Güven duyamıyoruz, güven veremiyoruz :
Müslümanlar arası ananevi kurumsal güven müessesi çöktü. Kimse kimseye eskisi gibi inanmıyor, elini uzatmıyor.
Kimse ne yeni insan tanımak istiyor, nede yeni bir projeye için kafa yormak, nede elele verip ortak bir iş kurmak..
Çıkar düzeni bizi çıkmaza soktu.
Hayata, güne, yaratılıcığımıza, toplumsal enerjimize bilincaltı perde çekiyoruz .
Toplum olarak stand-by durumdayız. Kapı arasındayız , be içlerdeyiz, nede dışarda: çoğumuz renk vermesek te ; içimiz kaynar kazan, dışımız buz kalıbı gibi ailelerimiz için iyi bir gelecek, toplumumuz için barış ve refah, ama herşeyden önce hepimiz için huzur diliyoruz .
Huzur, huzur, huzur!
Duygusallığımızda bu bayram günlerinde yine yerine gelsede ne yediğimizde, ne içtiğimizde eski tad bir türlü yok yok!
Efkâr halen var, var olmasına da, Eşref yok uzun vakittir ortalıklarda ülkem sokaklarında...
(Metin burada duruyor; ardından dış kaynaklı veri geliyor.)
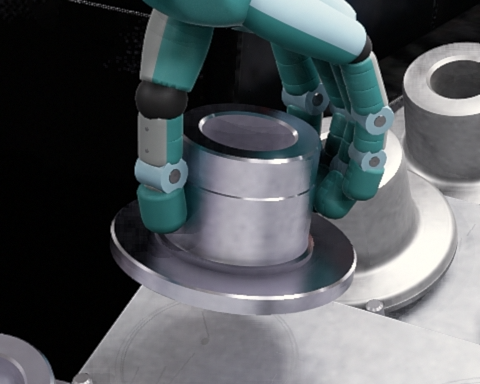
Zira yaşadıklarımızın gördüklerimizin, şahit olduklarımızın stratejik algı operatörlerinin eleğinden düşen
yorumlarını
Dinliyoruz anlayamıyoruz
Duyuyoruz inanamıyoruz,
Okuyoruz üzülüyoruz,
Bir inanan, bir mümin, bir düşünen/tartan vatandaş , bir sağ duyulu insan olarak iç çekiyor, hayıflanıyoruz; kırılıyoruz, hatta kızıyoruz, hemde çok!
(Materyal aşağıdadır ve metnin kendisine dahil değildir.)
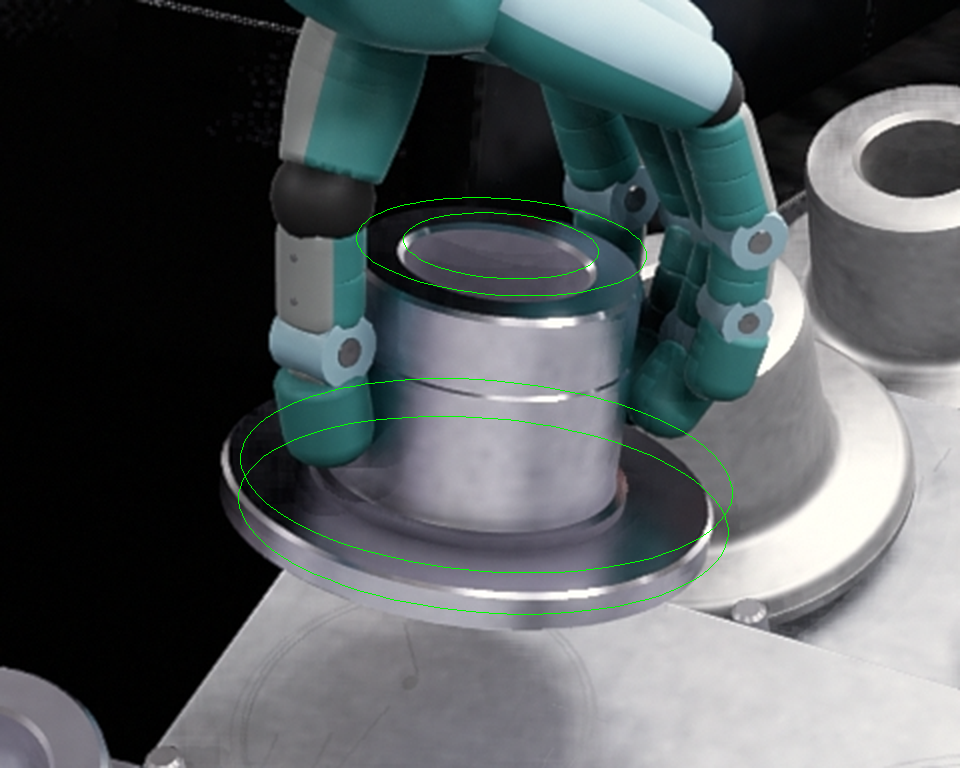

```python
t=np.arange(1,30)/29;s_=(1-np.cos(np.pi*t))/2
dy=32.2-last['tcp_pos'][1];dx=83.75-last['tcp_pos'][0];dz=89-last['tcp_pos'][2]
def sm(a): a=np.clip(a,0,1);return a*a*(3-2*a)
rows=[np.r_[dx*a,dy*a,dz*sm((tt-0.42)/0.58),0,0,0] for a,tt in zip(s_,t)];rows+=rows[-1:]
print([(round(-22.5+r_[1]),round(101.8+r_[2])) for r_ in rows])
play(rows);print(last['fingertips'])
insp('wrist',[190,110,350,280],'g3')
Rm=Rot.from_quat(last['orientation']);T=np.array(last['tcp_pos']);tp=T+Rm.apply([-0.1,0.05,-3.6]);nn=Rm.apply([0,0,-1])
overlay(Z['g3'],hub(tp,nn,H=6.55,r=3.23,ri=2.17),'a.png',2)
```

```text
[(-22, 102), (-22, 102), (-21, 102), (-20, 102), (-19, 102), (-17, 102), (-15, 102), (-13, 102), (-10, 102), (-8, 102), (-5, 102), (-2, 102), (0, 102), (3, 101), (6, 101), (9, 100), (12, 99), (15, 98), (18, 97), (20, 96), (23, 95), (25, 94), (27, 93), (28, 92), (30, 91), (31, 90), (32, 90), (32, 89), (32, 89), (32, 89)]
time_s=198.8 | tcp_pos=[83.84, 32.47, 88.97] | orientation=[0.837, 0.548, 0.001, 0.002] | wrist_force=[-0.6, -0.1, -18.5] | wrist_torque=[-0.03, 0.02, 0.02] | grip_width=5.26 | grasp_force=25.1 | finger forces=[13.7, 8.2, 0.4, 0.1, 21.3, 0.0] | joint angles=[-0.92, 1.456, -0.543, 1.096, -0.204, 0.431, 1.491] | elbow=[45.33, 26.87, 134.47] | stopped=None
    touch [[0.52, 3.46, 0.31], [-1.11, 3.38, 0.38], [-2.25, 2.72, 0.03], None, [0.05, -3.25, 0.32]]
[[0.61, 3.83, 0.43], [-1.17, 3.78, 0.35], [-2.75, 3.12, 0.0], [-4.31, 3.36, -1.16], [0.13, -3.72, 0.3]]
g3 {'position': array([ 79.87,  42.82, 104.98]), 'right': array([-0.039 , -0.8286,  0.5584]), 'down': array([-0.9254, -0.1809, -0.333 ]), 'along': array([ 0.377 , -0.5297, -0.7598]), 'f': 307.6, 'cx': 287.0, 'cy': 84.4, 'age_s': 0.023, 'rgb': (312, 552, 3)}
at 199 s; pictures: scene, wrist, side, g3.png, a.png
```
Metrekare başı yalan, dolan, haram ve iftira konusunda dünya liderliğine oynuyoruz.
Ortaklıkta ne bir sürdürebilir kalkınma projesi var, nede verimli, kâr gerici yeni yatırım sahaları..
Birde bu zayıf günlerimizde üstüne üstelik yıllardır bitmek bilmeyen bir seçim maratonuna esir ve bitap düştük borçlu bedende..
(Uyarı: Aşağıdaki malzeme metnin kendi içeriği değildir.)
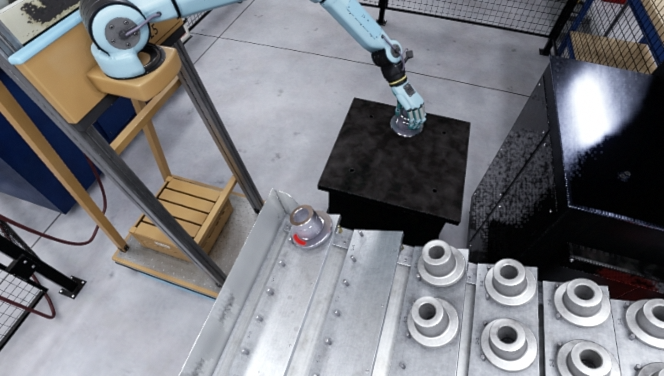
Aynı yoldan gidemeyiz artık;
Yorgunuz, huzursuzuz , sıkıntılıyız.
Birkaç sırıtanın dışında gülen bir yüz görmek çok zorlaştı Anadolu semalarında..
Salt borçlanma üzerine kurulu mevcut kalkınma ve geçim modelleri halen bol paralı devre ayarlı ve bugünün şartlarına tamamen uyumsuz.
Borç yiğit'i çok sert kamçılıyor, dayanan delikanlılara helal olsun..
Eski model söylemler ve tasarılar demode şarj aleti gibi ülkemizin gerçek enerjisini artık yükleyemiyor ..
Ülkemiz de toplumsal enerji, bilgi, liyakat kaçak veriyor..
Yeni paylaşımcı/katılımcı fikirler, yeni vizyon projeler , yeni Anadolu odaklı high tech tasarımlar, yeni geri dönüşümlü sürdürebilir ürünler, yeni işletme, yönetim ve yönetişim modellerin hasretinden gönlümüzde prangalar eskitiyoruz.
Küçük vücut büyük dalga evresine geçemiyoruz.
Hep idaa, hep kibir: "biz yaparız, ederiz!" nakaratları üzerine kurulu devasa projelerin verimsizliğinin getirdiği biriken finansman yükünün için de neden hep yüzüp duruyoruz?
Türkiyenin yeni yönetim modelinin yazılımını tek mauslu/milli verimlilik şalterimiz tek kişinin elinde , keyfinde..
"Aman Allahım ben böyle neler düşünüyorum"
Bayram 'ın dönüş yolunda aniden irkiliyorum , kendime geliyorum;
Hafiften gülümsüyorum:
"Ben halen çok umutluyum"
"Çok genç toplumuz , 30 milyon Türk 30 yaşının altında"
"Hak, hukuk, adalet, liyakat bu ülkeyi uçurur...sadece 10 yıl kendimizi akla, bilme haps etsek liyakata kuçak açsak; bu kadar çalışkan ve azimli genç insanlarımız ile dünyanın en ileri ülkelerinden biri oluruz"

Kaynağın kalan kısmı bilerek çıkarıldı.